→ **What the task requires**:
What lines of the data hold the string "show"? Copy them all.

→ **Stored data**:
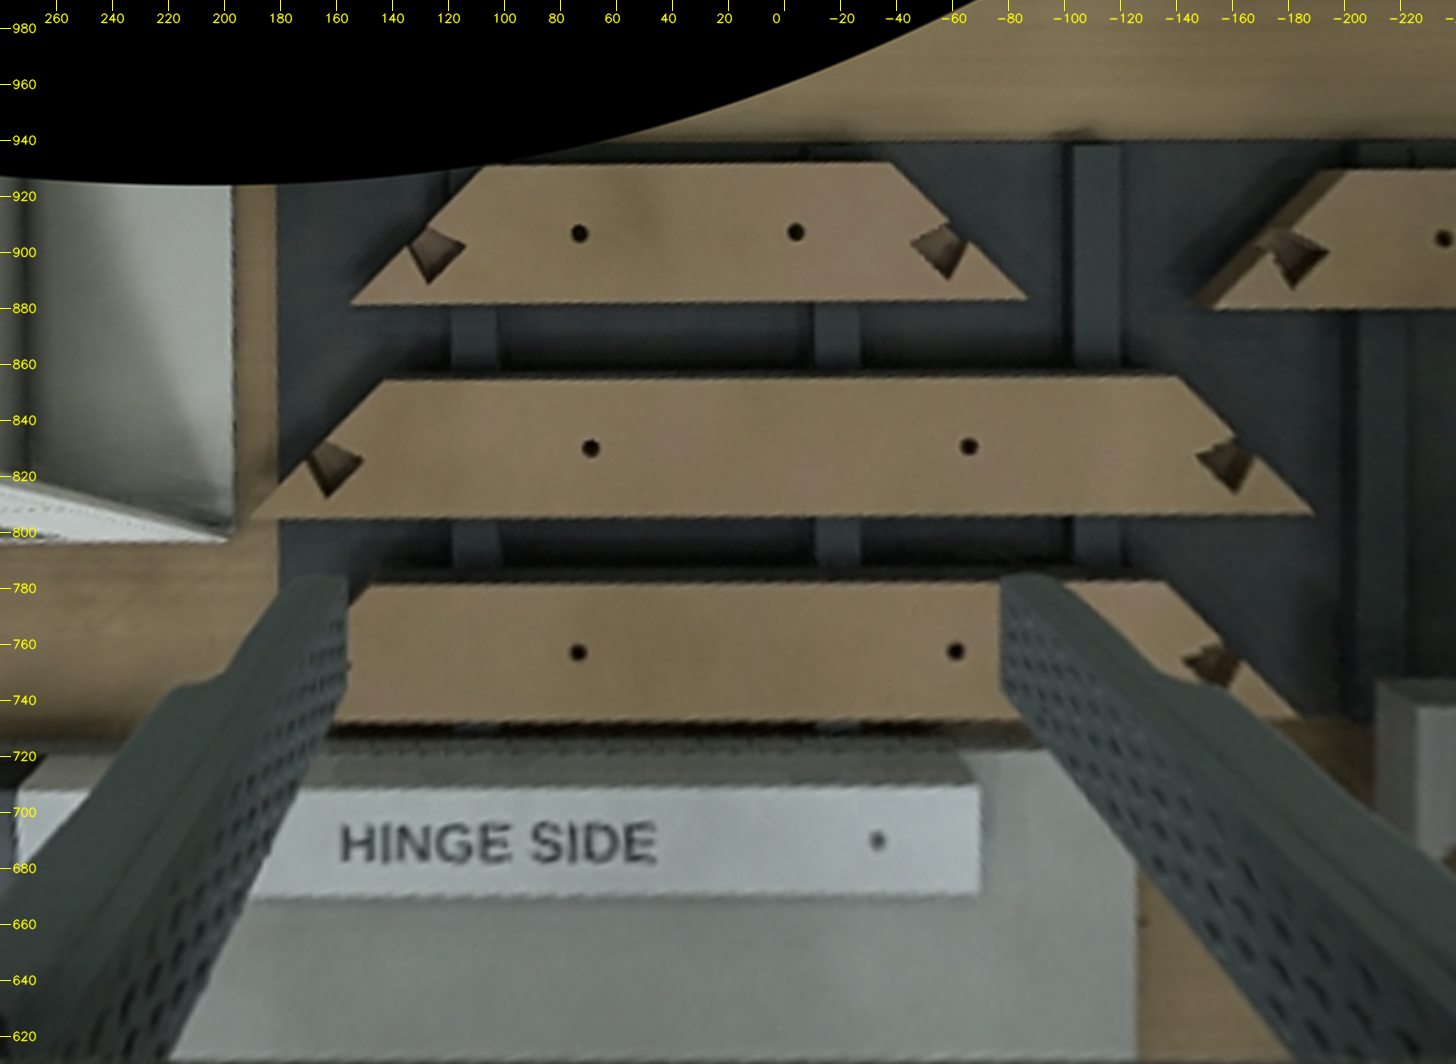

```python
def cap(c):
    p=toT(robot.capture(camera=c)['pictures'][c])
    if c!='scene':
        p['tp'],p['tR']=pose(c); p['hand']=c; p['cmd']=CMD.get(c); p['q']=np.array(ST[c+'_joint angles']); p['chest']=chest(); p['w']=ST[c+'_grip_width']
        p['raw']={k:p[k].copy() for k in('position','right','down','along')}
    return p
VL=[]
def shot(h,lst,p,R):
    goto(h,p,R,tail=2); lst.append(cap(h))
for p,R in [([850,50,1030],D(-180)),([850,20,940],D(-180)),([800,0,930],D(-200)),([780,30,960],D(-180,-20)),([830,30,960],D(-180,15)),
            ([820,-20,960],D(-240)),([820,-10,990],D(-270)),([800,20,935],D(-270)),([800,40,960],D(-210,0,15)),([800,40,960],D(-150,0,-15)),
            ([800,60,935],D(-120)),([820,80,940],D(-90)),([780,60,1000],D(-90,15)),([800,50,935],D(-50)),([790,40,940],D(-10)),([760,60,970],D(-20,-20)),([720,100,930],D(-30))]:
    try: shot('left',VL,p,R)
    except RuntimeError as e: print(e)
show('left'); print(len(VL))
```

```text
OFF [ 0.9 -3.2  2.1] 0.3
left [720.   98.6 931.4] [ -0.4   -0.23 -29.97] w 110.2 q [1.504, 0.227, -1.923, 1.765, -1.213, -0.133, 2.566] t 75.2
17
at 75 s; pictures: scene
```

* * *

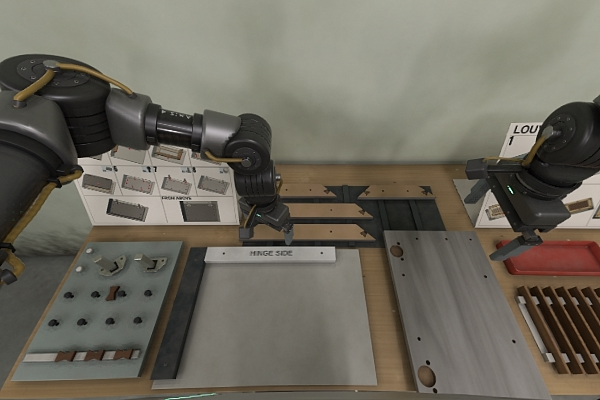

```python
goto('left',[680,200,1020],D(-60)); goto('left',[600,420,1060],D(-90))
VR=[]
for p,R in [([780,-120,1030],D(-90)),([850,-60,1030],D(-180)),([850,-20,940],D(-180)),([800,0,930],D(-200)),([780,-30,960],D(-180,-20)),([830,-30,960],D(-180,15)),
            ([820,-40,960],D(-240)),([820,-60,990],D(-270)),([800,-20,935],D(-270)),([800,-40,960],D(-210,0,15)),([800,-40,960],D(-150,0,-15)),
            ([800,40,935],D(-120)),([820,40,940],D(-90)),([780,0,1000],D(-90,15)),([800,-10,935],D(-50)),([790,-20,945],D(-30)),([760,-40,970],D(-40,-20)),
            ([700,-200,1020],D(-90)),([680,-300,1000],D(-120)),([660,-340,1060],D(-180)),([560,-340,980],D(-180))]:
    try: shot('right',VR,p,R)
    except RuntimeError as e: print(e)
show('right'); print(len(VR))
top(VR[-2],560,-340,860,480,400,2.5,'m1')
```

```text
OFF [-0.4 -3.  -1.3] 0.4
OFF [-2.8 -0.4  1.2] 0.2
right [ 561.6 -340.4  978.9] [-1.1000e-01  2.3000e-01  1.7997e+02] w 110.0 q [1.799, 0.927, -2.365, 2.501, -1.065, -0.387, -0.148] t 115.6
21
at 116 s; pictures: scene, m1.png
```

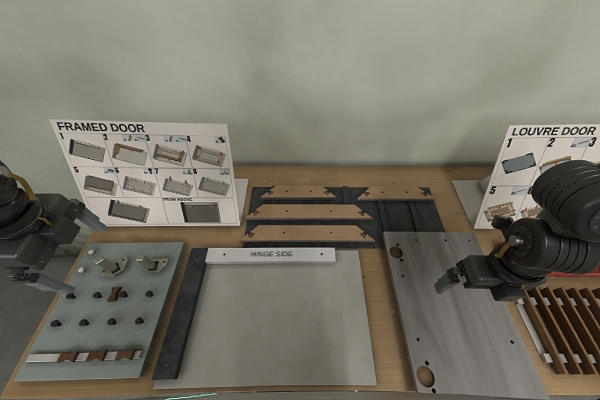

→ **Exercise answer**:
show('left'); print(len(VL))
show('right'); print(len(VR))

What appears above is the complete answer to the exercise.